The role of social work in modern society is becoming more and more important in order to solve ever diversifying social issues. At the Department of Social Work, we scientifically analyze the issues people face in their life from the perspectives of basic human rights and human dignity and then seek ways to assist individuals in solving those issues and in turn create a better society. The Department nurtures personnel who are able to devote themselves in a number of ways to bring about society in which everyone feels safe and secure.
The advantage of learning about social work through a four-year university course is being able to investigate how to provide support in diverse ways and then put the knowledge gained into practice, giving consideration to what kinds of social work are required in a given social system.
In their first year, students learn the foundations of social work, widen their understanding, and compare multiple career paths with their interests, through lectures given by professionals who work in the fields of social work practice, NPOs or the international cooperation sector.
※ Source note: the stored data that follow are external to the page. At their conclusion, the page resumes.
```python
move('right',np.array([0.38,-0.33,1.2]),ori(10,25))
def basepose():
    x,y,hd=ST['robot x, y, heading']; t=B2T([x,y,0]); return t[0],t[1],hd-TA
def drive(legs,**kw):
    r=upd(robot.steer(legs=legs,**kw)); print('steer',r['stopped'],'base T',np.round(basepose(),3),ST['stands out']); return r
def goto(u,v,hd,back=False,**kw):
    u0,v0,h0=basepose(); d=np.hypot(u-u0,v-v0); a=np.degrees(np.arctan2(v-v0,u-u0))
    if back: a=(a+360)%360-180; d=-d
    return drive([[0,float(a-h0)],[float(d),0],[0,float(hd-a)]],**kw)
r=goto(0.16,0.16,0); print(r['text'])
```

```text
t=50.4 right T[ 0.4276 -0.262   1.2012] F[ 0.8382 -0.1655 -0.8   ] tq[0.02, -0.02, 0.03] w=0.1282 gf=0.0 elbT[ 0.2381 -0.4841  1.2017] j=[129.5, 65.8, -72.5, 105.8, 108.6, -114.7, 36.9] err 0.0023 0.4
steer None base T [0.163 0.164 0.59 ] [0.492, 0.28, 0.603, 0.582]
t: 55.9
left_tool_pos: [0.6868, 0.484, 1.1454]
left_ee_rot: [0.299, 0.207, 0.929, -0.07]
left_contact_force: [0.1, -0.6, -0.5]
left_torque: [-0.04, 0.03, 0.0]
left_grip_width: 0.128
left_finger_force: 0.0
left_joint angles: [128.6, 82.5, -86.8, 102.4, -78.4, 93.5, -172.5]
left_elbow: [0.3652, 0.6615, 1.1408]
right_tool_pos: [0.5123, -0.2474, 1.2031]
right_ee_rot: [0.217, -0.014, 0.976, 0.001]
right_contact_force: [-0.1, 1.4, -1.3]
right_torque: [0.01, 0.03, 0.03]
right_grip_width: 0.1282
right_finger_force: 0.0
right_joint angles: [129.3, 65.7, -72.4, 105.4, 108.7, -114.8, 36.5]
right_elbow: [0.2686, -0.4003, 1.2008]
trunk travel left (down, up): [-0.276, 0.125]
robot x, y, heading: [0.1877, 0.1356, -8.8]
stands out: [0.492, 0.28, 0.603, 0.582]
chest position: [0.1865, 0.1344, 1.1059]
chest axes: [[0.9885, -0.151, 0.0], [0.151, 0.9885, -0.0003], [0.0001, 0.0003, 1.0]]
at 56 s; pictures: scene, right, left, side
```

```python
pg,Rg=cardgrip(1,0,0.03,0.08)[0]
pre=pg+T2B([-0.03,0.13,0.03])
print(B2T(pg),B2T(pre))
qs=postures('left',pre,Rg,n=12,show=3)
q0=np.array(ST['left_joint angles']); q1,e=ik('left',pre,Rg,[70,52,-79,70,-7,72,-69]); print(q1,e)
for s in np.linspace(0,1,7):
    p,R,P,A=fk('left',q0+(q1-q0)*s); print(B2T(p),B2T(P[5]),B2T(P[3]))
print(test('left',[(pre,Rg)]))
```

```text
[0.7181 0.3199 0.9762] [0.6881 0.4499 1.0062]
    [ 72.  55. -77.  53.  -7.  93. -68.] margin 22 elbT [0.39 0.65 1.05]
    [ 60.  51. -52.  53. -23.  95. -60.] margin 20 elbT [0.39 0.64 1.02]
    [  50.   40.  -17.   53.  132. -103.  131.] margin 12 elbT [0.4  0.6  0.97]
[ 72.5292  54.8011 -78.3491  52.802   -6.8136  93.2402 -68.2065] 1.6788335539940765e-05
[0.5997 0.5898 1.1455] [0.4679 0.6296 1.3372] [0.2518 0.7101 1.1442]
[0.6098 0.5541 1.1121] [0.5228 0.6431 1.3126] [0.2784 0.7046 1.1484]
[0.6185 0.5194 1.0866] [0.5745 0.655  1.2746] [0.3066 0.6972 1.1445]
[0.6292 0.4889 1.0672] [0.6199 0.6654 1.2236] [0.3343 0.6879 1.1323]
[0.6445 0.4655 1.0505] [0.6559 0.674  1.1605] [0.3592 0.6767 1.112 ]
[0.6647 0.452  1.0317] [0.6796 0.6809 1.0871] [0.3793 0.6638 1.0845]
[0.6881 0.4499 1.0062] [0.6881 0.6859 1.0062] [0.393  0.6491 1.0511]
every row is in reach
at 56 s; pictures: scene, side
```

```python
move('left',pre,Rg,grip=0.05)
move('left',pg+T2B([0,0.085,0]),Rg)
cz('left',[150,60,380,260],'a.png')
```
From their second year and on, students learn in one of two courses that are directly related to their future.
Students develop their practical skills by becoming acquainted with the practice of social work at a number of places in Japan and abroad.
In the spring semester of their first year, students take “Academic Literacy,” where they learn techniques to read literature and present to others. In the fall semester, students take the “Foundation Seminar,” where they focus on actual social issues to deepen their understanding on social work.
Students take “Basic Field Practicum,” where they can experience practicing of social work in real life. In their second year, students gain an understanding of the fields that suit their interests, and in their third and fourth years, they engage in specialized seminars and field practicum in their chosen path.
In their second year, the Department offers “Welfare Development Fieldwork.”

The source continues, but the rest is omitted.